Opinión / Columna
 
Rafael Velázquez 
Miguel Etzel Maldonado... Un político excepcional... Descanse en paz
El Sol de Parral
23 de octubre de 2009

  Una vez más la violencia toca la puerta. Y una vez más la dejamos entrar.

Vivimos en medio de un horrible y constante bombardeo, ya no mediático sino físico, palpable, tanto que podemos tocarlo con estirar la mano.

Esta terrible situación ha endurecido nuestros corazones y ha hecho de nuestro carácter la sombra pusilánime que deja el desdén y hasta el importapoquismo... No señores, ya no es miedo, ni pánico y mucho menos terror lo que sentimos cuando nos damos cuenta de que alguien más, conocido o desconocido, ha caído abatido por las balas de la sinrazón, de la desesperación e incluso de la desesperanza.

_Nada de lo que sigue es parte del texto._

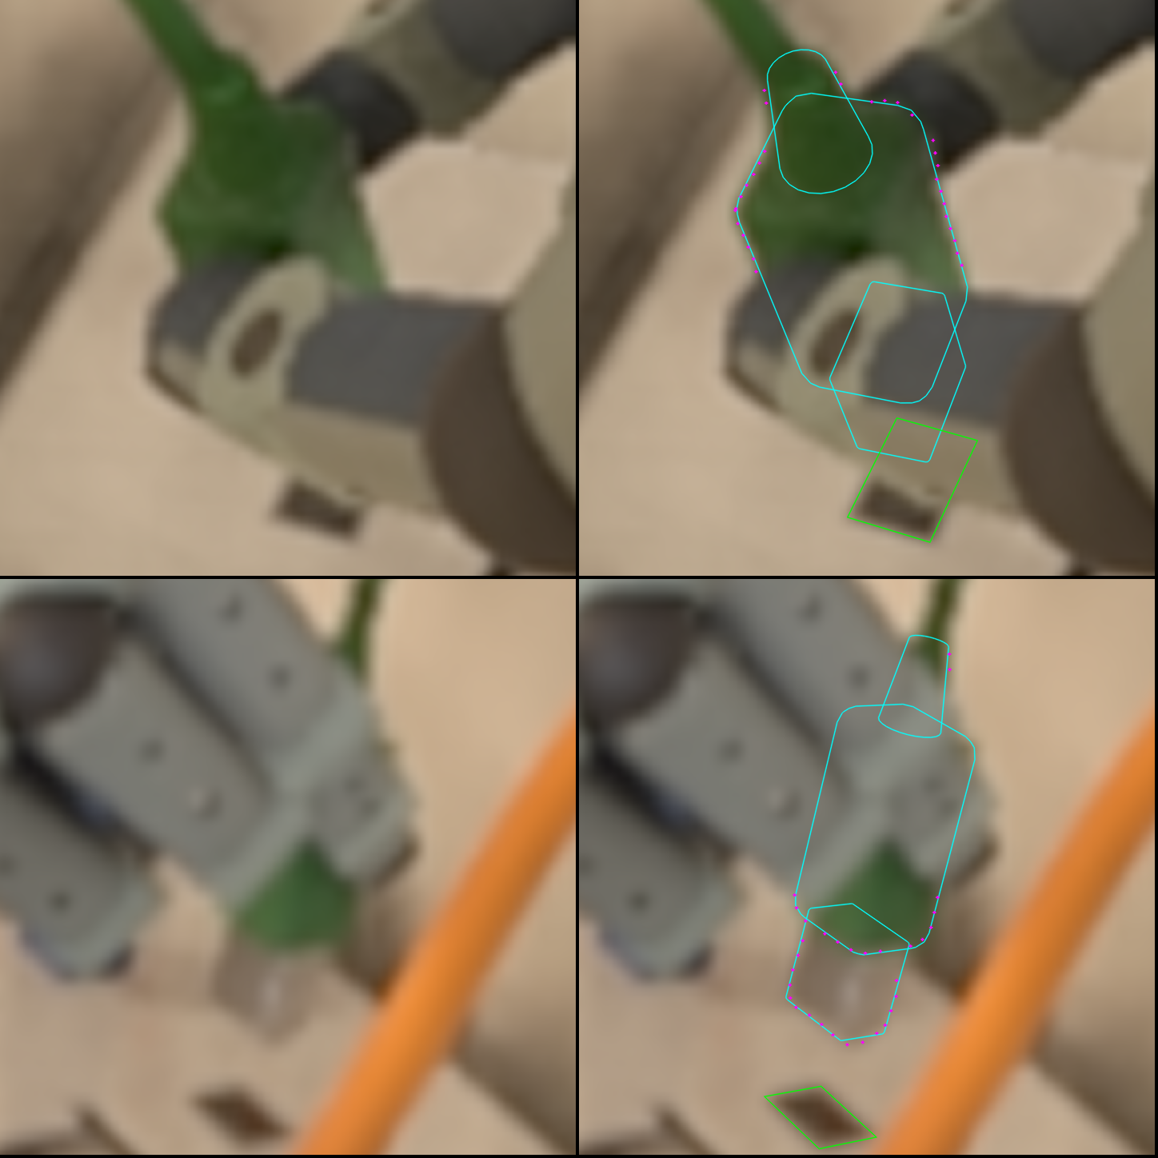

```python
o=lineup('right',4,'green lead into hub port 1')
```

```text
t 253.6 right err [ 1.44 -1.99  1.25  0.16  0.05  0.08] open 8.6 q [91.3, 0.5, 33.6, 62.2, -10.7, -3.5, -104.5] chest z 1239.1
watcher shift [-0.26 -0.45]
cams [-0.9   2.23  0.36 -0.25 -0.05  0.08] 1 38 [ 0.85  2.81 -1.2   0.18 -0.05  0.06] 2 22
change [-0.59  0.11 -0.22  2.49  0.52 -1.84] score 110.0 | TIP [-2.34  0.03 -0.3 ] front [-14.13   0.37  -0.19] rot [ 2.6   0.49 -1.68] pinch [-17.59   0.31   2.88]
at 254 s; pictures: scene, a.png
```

Nos movemos en un mundo al cual, por razones de higiene mental, nos desconectamos de manera inconsciente; pasando dejando pasar, haciendo sin hacer, viviendo sin vivir...

El corazón se nos ha convertido en un trozo de pedernal que no percibe, o se niega a percibir, las señales que le envía nuestro cerebro. El cual también, de manera lamentable, se nos ha cubierto de un especial teflón que le impide asimilar la dimensión de los acontecimientos...

Todo esto nos ha convertido en seres indiferentes, ya no sólo ante el dolor de los demás, sino hasta ante el dolor propio.

Hubo un tiempo en que fuimos mezquinos, cicateros y avaros de nuestra seguridad y de la de los nuestros creyendo, ilusos, que todo lo que acontecía en el rasero violento de nuestra comunidad jamás nos iba a tocar a nosotros ni a ninguno de nuestros seres queridos o conocidos... Así fuimos avanzando, creyendo que crecíamos y que el "mundo" estaba "afuera y muy, muy lejos"...

Cuando despertamos ya teníamos las manos y el alma completamente manchadas por la sangre de nuestros hijos, seres queridos, amigos y conocidos.

El cerebro busca "mecanismos de defensa" y obliga a su poseedor a "creer" que el dolor, la violencia y la inseguridad no existen. Por eso lo incomunica y lo convierte en un autómata autista que, según él, "toma las cosas con calma"... Una persona en estas condiciones se transforma en un ente pasivo, ensimismado, apático, abúlico y desinteresado, que se convierte en presa fácil para los "fieras" de la delincuencia y el crimen organizado... Son como las ovejas que ven venir al lobo y no corren. Como los bebés focas que observan acercarse al asesino con un garrote en la mano y no huyen... ¡En eso nos hemos convertido! ¡En víctimas indefensas!... Y ya no porque "alguien" venga a defendernos, sino por algo peor: nosotros ya no podemos, ni queremos, ni nos interesa, ni nos llama la atención defendernos... "Total ¿para qué?, si de todos modos va a pasar"... Parece ser esa la triste premisa de nuestros tiempos.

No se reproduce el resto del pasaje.